18 August 2015

Léontine Massart

Léontine Massart (1885-1980) was a French stage and screen actress of Belgian origin. She peaked in French silent film of the early 1910s.

Léontine Massart
French postcard bt Edition Pathé Frères. Photo: X.

Muse or fetish

Léontine Massart was born in Brussels in 1885. She was the sister of Mary Massart, who would marry and become the muse of French film director René Plaisetty. Mary acted in his films between 1918 and 1922.

Stage director and actor Firmin Gémier discovered Léontine Massart in Brussels where she was acting with an amateur theatre company. She joined him in Paris where in 1909 she acted in his direction of Master Bob, gagnant du Derby by Henry de Brisay and Marcel Lauras.

From 1909 she also acted at the companies of the Théâtre de l'Ambigu and the Théâtre Antoine.

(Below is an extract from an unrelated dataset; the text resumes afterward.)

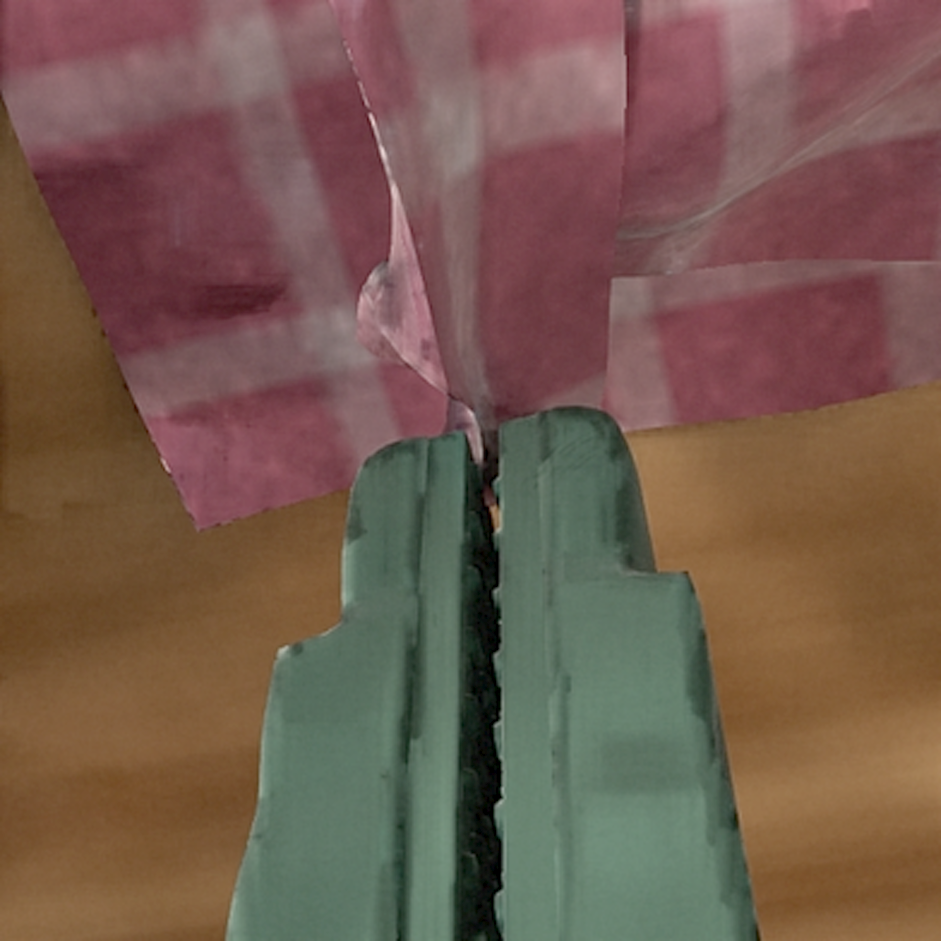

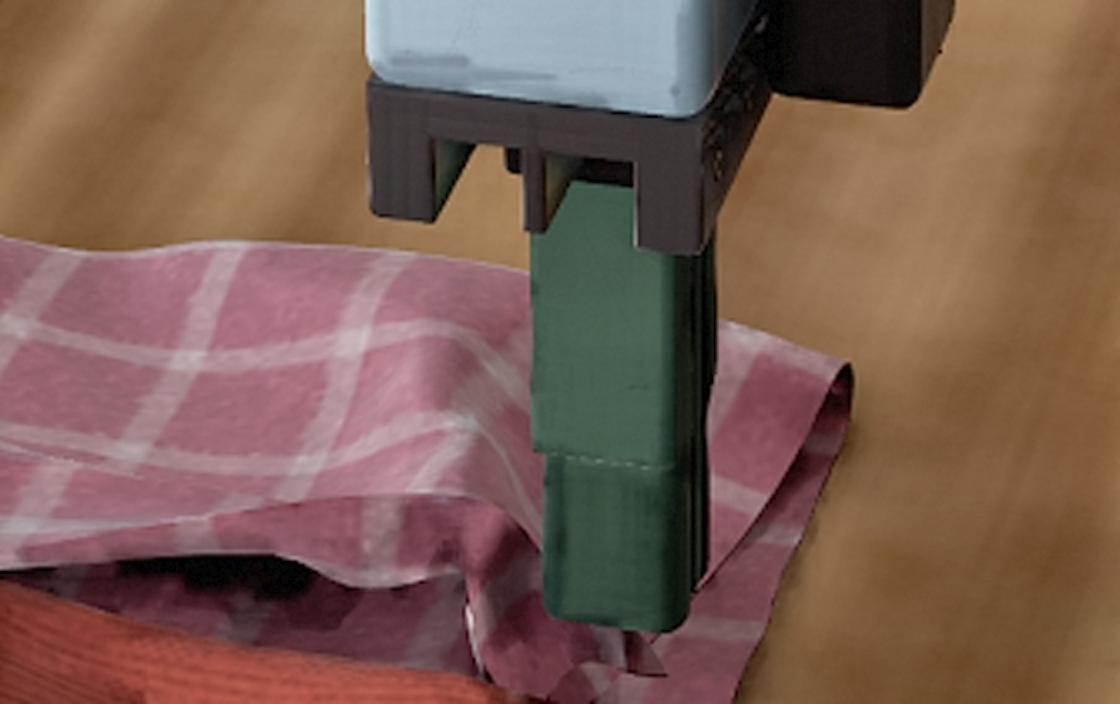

Parallel she ran a career as silent film actress, in particular in many films directed by Camille de Morlhon whose muse or fetish she was for several years. From 1912 Massart exclusively focused on film acting, though she did direct one play during the First World War: Bravo (1916).

Léontine Massart
French postcard. Photo Pathé.

Joan of Arc

In 1908 Léontine Massart made her cinema debut in Albert Capellani’s Jeanne d’Arc/La vie de Jeanne d’Arc, right away playing the title role. After this production at Pathé Frères she became a regular Pathé actress, acting in countless shorts by the company of the Red Rooster.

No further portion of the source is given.